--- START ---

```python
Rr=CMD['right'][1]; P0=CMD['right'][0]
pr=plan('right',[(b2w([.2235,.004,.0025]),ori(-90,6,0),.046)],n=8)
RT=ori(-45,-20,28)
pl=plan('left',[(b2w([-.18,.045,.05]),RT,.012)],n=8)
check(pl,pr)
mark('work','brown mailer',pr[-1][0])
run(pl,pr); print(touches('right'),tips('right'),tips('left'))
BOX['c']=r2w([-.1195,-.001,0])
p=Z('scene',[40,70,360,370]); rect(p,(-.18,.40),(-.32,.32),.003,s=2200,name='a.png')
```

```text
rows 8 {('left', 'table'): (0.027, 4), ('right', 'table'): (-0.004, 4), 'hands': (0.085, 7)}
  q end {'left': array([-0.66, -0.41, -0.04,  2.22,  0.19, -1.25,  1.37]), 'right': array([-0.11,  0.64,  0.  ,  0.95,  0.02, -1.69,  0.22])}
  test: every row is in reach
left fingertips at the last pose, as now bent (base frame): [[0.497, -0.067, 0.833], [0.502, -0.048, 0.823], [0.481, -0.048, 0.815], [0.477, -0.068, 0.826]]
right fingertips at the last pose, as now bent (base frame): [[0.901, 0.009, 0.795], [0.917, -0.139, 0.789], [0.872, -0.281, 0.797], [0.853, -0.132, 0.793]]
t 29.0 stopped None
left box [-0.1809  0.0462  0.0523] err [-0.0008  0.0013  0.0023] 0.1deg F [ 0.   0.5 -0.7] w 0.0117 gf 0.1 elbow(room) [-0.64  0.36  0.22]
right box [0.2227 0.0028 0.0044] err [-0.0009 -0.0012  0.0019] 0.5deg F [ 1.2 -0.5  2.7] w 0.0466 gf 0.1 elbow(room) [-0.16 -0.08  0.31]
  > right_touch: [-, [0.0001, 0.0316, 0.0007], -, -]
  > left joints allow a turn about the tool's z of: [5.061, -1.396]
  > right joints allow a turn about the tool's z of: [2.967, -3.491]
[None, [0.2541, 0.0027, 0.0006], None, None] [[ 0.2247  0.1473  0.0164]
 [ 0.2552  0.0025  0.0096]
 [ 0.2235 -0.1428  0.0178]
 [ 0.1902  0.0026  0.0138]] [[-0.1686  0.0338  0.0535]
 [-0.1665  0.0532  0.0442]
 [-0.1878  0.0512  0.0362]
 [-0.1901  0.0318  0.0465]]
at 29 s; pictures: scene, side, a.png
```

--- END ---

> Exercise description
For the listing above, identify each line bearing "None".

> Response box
t 29.0 stopped None
[None, [0.2541, 0.0027, 0.0006], None, None] [[ 0.2247  0.1473  0.0164]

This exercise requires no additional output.